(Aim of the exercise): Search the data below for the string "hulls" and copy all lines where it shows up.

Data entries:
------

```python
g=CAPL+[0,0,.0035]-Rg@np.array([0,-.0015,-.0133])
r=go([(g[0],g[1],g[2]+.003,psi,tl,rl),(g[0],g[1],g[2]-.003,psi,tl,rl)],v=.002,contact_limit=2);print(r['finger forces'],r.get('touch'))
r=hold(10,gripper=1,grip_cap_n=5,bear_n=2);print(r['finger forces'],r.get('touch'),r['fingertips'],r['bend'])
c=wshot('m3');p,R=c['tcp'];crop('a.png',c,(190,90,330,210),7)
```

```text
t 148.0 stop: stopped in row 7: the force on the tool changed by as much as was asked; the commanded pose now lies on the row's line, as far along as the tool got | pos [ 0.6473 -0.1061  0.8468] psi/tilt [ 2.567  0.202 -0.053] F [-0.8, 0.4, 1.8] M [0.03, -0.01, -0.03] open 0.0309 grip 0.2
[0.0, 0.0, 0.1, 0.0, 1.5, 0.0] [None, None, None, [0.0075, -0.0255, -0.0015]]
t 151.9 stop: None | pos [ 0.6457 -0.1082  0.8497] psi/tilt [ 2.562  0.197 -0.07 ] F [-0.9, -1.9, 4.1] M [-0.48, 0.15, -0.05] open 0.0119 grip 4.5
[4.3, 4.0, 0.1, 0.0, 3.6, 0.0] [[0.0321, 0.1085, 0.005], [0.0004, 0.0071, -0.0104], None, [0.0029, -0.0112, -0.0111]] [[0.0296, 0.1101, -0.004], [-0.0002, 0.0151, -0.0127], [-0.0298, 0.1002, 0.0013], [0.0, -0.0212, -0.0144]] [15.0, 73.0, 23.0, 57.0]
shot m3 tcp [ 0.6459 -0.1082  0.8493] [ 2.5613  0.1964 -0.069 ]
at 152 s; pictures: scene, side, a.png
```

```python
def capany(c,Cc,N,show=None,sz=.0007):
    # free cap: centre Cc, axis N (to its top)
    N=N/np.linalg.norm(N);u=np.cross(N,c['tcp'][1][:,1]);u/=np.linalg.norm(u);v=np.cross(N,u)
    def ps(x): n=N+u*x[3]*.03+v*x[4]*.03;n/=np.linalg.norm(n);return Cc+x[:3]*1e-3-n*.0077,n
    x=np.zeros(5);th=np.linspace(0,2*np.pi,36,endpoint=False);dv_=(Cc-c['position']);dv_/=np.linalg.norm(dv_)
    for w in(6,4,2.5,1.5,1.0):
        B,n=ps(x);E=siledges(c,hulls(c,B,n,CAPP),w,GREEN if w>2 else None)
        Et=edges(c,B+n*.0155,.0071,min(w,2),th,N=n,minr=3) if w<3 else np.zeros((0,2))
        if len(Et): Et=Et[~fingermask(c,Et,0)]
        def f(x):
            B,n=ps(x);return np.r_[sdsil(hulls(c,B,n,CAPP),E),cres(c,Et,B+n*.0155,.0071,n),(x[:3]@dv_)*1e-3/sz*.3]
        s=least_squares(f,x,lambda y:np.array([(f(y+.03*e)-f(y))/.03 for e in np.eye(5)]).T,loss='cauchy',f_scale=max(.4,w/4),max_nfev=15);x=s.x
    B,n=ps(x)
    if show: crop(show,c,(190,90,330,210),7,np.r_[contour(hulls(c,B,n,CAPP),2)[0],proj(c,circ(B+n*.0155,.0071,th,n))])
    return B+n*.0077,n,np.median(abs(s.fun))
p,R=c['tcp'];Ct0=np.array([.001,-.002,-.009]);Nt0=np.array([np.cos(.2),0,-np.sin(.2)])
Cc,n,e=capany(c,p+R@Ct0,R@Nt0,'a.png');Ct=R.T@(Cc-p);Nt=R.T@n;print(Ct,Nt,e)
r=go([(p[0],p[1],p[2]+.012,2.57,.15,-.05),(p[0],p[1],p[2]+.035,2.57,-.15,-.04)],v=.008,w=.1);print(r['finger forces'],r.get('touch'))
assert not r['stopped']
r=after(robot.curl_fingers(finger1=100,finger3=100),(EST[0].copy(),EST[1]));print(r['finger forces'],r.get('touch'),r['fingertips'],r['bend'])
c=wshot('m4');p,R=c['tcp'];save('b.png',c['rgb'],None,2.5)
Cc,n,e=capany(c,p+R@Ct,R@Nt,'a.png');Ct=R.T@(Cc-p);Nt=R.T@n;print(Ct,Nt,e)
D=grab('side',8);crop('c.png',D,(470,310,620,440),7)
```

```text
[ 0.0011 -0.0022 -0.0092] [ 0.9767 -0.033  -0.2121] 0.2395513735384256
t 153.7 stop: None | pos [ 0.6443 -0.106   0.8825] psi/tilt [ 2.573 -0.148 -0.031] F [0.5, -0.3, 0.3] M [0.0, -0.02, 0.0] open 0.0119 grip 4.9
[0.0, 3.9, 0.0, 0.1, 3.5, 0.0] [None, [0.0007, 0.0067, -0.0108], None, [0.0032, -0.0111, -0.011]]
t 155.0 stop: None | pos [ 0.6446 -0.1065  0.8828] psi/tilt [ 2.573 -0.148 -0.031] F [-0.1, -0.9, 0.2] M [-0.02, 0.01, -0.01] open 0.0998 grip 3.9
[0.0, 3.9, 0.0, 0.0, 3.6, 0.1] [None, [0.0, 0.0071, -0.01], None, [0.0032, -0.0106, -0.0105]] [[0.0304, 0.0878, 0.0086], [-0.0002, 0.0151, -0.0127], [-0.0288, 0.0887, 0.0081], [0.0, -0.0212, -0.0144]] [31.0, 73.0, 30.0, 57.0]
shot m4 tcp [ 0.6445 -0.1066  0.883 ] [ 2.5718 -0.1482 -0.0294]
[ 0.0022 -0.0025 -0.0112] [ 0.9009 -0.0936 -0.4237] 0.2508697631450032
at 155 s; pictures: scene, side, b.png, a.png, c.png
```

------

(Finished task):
        B,n=ps(x);E=siledges(c,hulls(c,B,n,CAPP),w,GREEN if w>2 else None)
            B,n=ps(x);return np.r_[sdsil(hulls(c,B,n,CAPP),E),cres(c,Et,B+n*.0155,.0071,n),(x[:3]@dv_)*1e-3/sz*.3]
    if show: crop(show,c,(190,90,330,210),7,np.r_[contour(hulls(c,B,n,CAPP),2)[0],proj(c,circ(B+n*.0155,.0071,th,n))])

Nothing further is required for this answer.